ERROR: Firmware file "b43/ucode16_mimo.fw" not found
ERROR: Firmware file "b43-open/ucode16_mimo.fw" not found
ERROR: You must go to https://wireless.wiki.kernel.org/en/users/Drivers/b43#devicefirmware and download the correct firmware for this driver version. Please carefully read all instructions on this website.
読むと,無線LANに関する設定でした.現在,まだ無線LANを設定していないのですが,ファームウェアが欠落しているということは,無線LANを認識しない恐れがありそうですね.これは将来課題とします.
ともあれ,次のように,root権限になります.
sudo su
先ほどのElixirのテストをしてみます.
iex
1..10 |> Enum.map(& &1 * 10) |> IO.inspect()
Mix.install([:flow])
1..10 |> Flow.from_enumerable() |> Flow.map(& &1 * 10) |> Enum.to_list() |> IO.inspect()

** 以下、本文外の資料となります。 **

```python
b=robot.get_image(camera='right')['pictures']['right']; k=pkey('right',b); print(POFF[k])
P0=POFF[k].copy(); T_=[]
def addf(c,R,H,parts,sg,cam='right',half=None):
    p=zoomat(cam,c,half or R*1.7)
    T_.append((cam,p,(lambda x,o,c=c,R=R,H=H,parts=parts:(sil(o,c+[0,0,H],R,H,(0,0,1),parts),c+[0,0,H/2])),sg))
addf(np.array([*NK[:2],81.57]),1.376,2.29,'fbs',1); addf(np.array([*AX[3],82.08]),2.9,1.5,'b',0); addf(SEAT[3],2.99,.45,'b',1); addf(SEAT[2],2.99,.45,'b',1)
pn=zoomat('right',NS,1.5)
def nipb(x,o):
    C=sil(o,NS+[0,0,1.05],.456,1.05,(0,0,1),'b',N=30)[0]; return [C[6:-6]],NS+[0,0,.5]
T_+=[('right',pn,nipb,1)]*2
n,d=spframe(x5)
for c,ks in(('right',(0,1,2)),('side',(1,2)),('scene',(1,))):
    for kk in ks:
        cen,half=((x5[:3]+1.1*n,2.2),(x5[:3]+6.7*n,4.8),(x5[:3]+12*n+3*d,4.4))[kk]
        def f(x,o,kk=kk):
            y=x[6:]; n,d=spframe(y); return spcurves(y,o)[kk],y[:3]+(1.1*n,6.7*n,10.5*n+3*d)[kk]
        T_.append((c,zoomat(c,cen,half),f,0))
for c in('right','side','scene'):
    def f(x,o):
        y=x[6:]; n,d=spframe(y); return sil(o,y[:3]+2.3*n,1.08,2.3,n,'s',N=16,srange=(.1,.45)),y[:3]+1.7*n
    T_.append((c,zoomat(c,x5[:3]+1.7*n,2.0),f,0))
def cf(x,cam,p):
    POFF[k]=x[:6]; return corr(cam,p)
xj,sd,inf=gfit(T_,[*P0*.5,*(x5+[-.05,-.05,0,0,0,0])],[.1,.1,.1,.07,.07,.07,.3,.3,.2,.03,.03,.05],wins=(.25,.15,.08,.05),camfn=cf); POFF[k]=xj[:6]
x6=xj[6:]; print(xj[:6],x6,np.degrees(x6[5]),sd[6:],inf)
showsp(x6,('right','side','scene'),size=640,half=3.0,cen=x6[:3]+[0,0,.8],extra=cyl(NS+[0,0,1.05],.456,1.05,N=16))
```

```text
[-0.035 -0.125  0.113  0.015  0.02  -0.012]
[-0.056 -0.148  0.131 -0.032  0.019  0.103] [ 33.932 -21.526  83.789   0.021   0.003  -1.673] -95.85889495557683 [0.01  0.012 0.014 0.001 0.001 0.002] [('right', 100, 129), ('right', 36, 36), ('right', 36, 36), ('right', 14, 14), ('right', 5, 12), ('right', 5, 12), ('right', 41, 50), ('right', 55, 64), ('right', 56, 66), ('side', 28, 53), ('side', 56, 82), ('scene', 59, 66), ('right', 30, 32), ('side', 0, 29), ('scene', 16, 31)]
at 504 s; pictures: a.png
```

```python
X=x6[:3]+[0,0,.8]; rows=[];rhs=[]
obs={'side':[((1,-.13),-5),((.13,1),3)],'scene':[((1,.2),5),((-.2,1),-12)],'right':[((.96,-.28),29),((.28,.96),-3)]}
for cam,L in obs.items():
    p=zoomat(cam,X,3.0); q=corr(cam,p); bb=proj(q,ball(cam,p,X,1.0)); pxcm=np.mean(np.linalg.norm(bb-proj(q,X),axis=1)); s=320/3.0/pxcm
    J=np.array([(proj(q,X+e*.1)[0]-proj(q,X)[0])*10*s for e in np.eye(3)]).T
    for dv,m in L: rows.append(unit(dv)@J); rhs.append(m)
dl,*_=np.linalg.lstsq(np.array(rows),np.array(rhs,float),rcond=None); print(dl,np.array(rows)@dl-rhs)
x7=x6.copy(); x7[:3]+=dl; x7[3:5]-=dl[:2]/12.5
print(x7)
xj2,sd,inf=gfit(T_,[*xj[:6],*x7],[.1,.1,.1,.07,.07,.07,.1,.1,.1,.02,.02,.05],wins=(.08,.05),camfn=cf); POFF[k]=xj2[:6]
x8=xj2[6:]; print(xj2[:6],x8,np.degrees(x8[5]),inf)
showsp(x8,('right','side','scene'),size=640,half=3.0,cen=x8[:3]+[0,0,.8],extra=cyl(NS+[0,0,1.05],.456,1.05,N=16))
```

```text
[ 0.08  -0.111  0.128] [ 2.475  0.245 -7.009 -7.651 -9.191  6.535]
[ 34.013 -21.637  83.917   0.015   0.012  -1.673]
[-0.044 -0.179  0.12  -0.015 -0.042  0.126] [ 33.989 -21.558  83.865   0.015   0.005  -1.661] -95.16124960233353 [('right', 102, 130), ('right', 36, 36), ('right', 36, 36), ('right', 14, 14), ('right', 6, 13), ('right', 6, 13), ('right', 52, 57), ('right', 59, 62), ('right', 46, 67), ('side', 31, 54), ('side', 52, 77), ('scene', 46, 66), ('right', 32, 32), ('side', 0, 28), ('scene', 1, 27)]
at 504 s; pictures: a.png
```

既に読み込んだHexパッケージFlowであれば,実行できました.
一旦 iex
を終了して,再度iex
を立ち上げ,次のようにしてみました.ここで,NxはUSBメモリブート時に読み込んでいないHexライブラリである点に注意してください.
Nx.install([:nx])
予想通り,ネットワークにつながっていないことに起因するエラーになりました.
まとめ
以上を踏まえると,Arch Linuxの最小構成にあっても,ネットワーク接続の問題のほかは,Arch Linux live USBメモリブートしてElixirをインストールし,その後,再起動してElixirを実行できることがわかりました.
ただし,Erlangはasdfではインストールできず,ソースコードインストールが必要です.Elixirはasdfでインストールできます.
Mix.install
によって,Arch Linux live USBメモリブート時にあらかじめHexパッケージを読み込んでおくことが可能だということもわかりました.